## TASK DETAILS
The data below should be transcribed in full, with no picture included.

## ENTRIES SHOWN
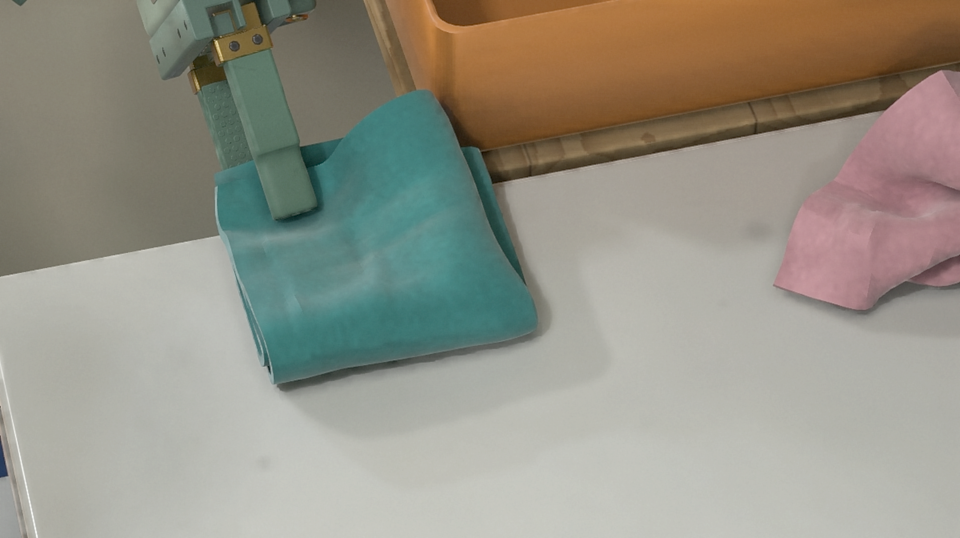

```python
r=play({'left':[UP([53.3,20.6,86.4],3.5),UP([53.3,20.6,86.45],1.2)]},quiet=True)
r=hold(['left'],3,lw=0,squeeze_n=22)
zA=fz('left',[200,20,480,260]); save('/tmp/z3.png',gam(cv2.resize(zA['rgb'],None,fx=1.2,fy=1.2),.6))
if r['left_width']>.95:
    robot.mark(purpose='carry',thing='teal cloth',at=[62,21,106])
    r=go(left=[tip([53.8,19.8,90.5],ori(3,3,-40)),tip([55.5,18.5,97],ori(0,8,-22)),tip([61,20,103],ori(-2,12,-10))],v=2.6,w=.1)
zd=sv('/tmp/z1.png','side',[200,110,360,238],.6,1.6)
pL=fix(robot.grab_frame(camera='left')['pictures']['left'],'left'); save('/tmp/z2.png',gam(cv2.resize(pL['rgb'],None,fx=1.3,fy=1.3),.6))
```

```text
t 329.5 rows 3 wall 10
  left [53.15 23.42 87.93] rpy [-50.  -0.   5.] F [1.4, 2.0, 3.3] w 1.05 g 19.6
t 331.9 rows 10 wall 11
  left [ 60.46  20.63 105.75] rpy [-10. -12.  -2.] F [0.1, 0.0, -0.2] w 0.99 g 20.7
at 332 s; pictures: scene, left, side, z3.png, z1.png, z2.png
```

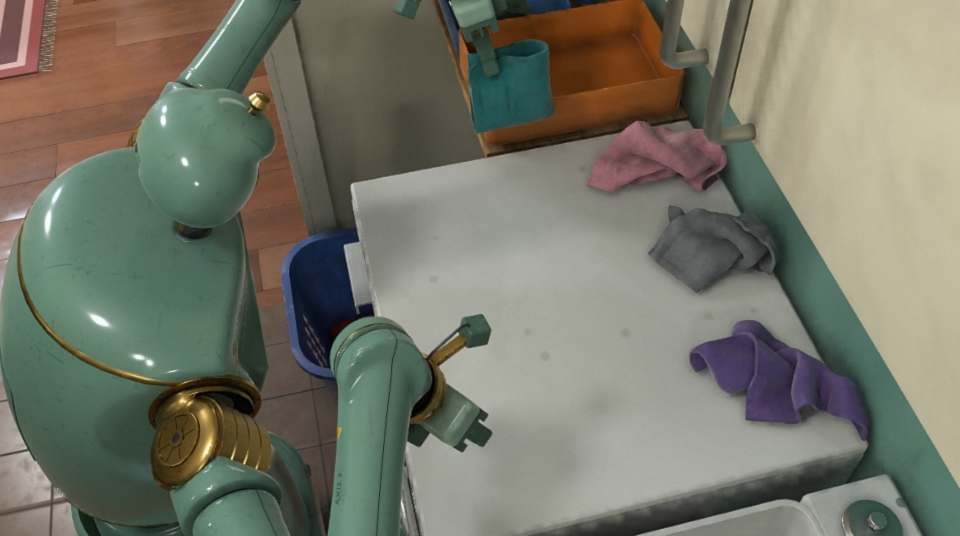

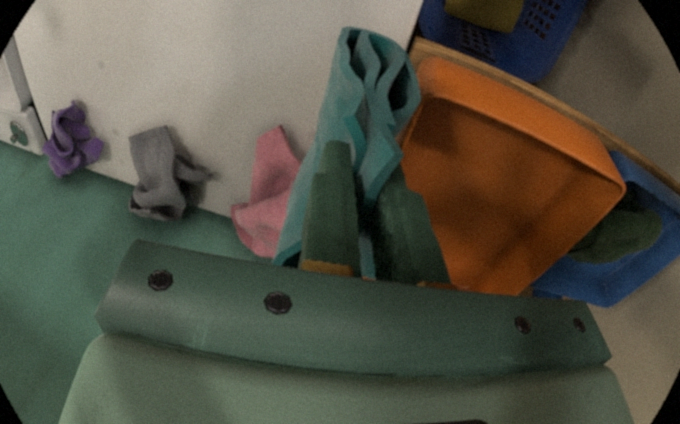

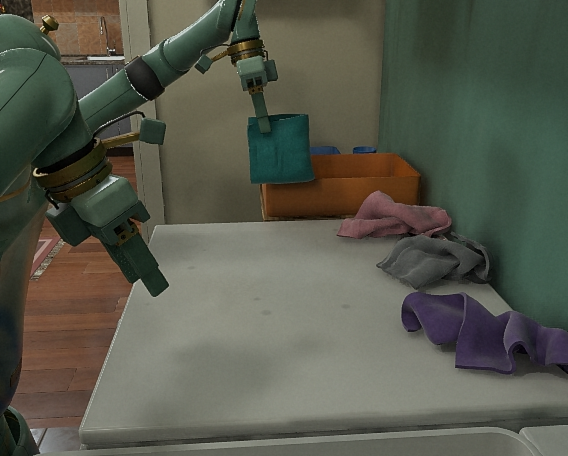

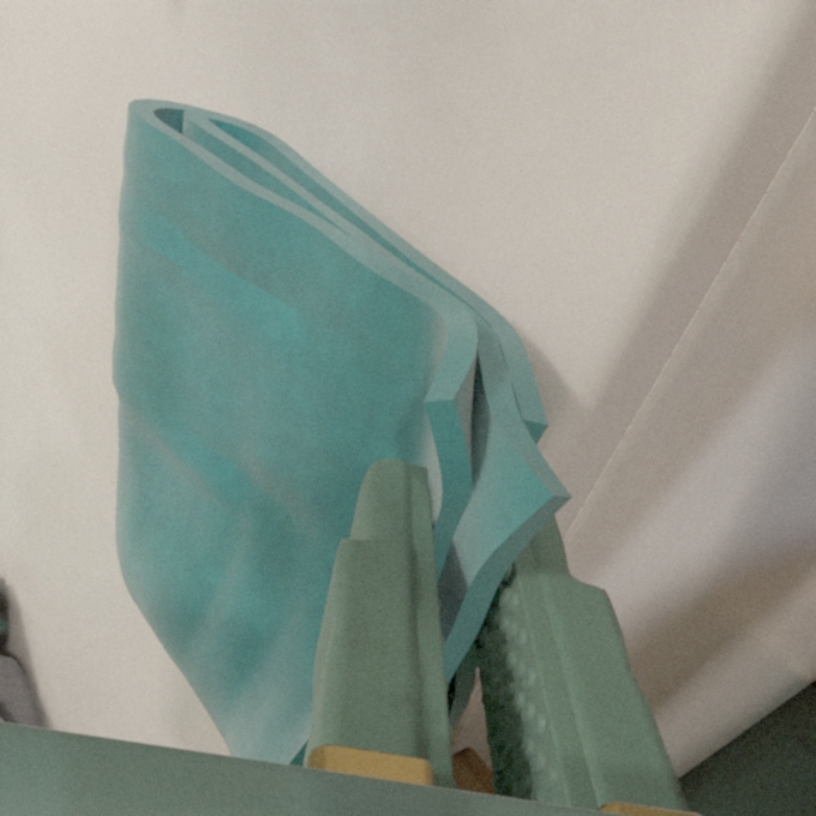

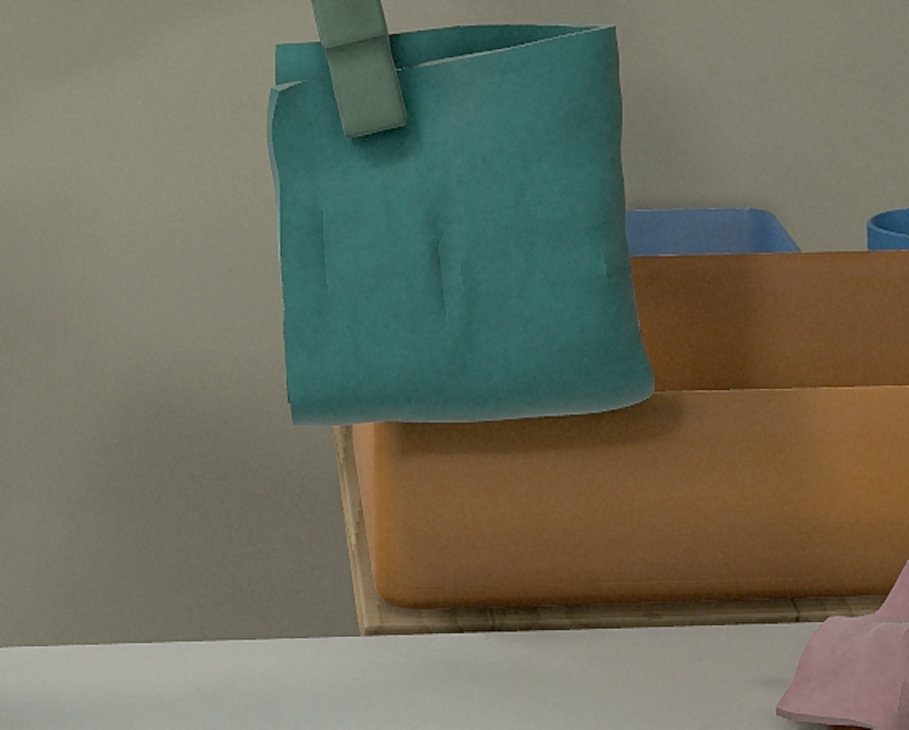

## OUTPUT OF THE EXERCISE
```python
r=play({'left':[UP([53.3,20.6,86.4],3.5),UP([53.3,20.6,86.45],1.2)]},quiet=True)
r=hold(['left'],3,lw=0,squeeze_n=22)
zA=fz('left',[200,20,480,260]); save('/tmp/z3.png',gam(cv2.resize(zA['rgb'],None,fx=1.2,fy=1.2),.6))
if r['left_width']>.95:
    robot.mark(purpose='carry',thing='teal cloth',at=[62,21,106])
    r=go(left=[tip([53.8,19.8,90.5],ori(3,3,-40)),tip([55.5,18.5,97],ori(0,8,-22)),tip([61,20,103],ori(-2,12,-10))],v=2.6,w=.1)
zd=sv('/tmp/z1.png','side',[200,110,360,238],.6,1.6)
pL=fix(robot.grab_frame(camera='left')['pictures']['left'],'left'); save('/tmp/z2.png',gam(cv2.resize(pL['rgb'],None,fx=1.3,fy=1.3),.6))
```

```text
t 329.5 rows 3 wall 10
  left [53.15 23.42 87.93] rpy [-50.  -0.   5.] F [1.4, 2.0, 3.3] w 1.05 g 19.6
t 331.9 rows 10 wall 11
  left [ 60.46  20.63 105.75] rpy [-10. -12.  -2.] F [0.1, 0.0, -0.2] w 0.99 g 20.7
at 332 s; pictures: scene, left, side, z3.png, z1.png, z2.png
```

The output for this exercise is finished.